Dr. Domel is authorized by the Department of Labor (OSHA) as a 10 and 30 hour construction safety trainer.
Originally posted by LeftBehind
How did people cut their way out of the core with a squegee if it was all concrete?
Both the WTC 1 & WTC 2 towers had a rectangular cast concrete core structure formed into rectangular cells that had elevators and stairways in them.....
The design was a "tube in a tube" construction where the steel reinforced, cast concrete interior tube, was surrounded with a structural steel framework configured as another tube with the load bearing capacity bias towards the perimeter wall with the core acting to reduce deformation of the steel structure maximizing its load bearing capacity.
Howard makes a very convincing argument and provides nearly as much information as the pro-concrete core site.
Considering that this was a typical floor plan:
Floor Plan
I don't see how their is room for more than a foot or two of concrete anywhere in the core.
The construction methods talked about on the core site, make no sense as howard has pointed out. Neither is the sites talk of a conspiracy to hide the concrete core very convincing.
Originally posted by esdad71
Ted Bundy was a lawyer who raped women with tree trunks. Jsut because someone has experience or lots of "letters" behind there name does not make them god. Einsiten was a patent clerk. Your 'expert' states opinion, and that is all.
Fact is that The WTC was designed for maximum space, not safety. I feel the true reason that the truth has not come out is that the property owners needed to show no negligence as to how it was built for insurance purposes. It was a disaster waiting to happen, and it was exploited.
Originally posted by Jack Tripper
Nobody said the core was ALL concrete!! That was just Howard lying about what was claimed in the article. The core was steel reinforced concrete with elevators and stairwells. Did you even read the article?
In the case of the WTC, there are no interior columns. Only a
central concrete core roughly 60-80 feet square comprised of
several vertical voids that house exit stairs, hoistways for
the elevators, utility raceways and mechanical chases; and also,
significantly, the sprinkler system main lines.
"I worked in downtown NY in the late 1960's when the towers were
built! At lunch time we went to the construction site to watch the
progress. And we saw them first buildt an internal thick walled
rectangular concrete core inside which later the elevators ran. The
steel work was erected around this core several floors behind!"

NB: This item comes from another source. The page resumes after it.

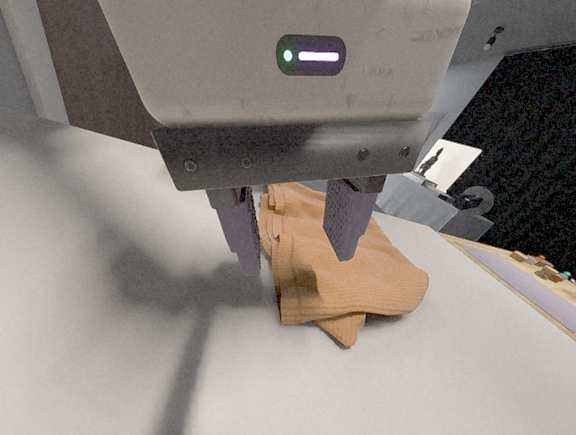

"At the heart of the structure was a vertical steel and concrete
core, housing lift shafts and stairwells. Steel beams radiate
outwards and connect with steel uprights, forming the building's
outer wall. All the steel was covered in concrete to guarantee
firefighters a minimum period of one or two hours in which they
could operate - although aviation fuel would have driven the
fire to higher-than-normal temperatures."
"The steel reinforced concrete core was also becoming weaker and
weaker from the fire."
"The WTC towers weren't built of massive I-beams and other large
steel; they used a lot of smaller beams around the perimiter
and a reinforced concrete core. The floors were also reinforced
concrete, contributing to ridgidity."
"...the WTC towers WERE designed to handle a wayward 707 jet.
Much of the structural strength of the towers is in a central
concrete core, protected by a large mass of concrete flooring
and structural steel."
The building's design was standard in the 1960s, when construction
began on what was then the world's tallest building. At the heart
of the structure was a vertical steel and concrete core, housing
lift shafts and stairwells.
Originally posted by LeftBehind
Originally posted by Jack Tripper
Nobody said the core was ALL concrete!! That was just Howard lying about what was claimed in the article. The core was steel reinforced concrete with elevators and stairwells. Did you even read the article?
Actually that's exactly what you were trying to prove until that got shot down. That is also what that site is trying to prove. What else do MSpaint pics like this mean?
So let me guess, the part they cut with a squeegee was a covered up door?
None of that site makes any sense.
1. The quotes have been taken out of context, with the original authors sometimes even admitting they were wrong about the concrete.
2. Read the first couple of posts again. It is clearly shown how the towers were constucted with gypsum walls around the core. It's amazing how all those diagrams links can be wrong, but the one page that shows what you want to believe is somehow true.
3. The typical floor plan shows no evidence of the spacing required by the ludicrous drawing on the concrete site. Where is there room for offseting the hallways and doors. It is absurd on the face of it.
4. People cut through this supposed concrete core WITH A SQUEEGEE.
It's great that your backtracking and saying that not "all" of the core was concrete. Which parts were drywall and which parts are concrete buddy? Your site would have us believe that the whole thing was reinforced concrete, not some hybrid half drywall half concrete thing.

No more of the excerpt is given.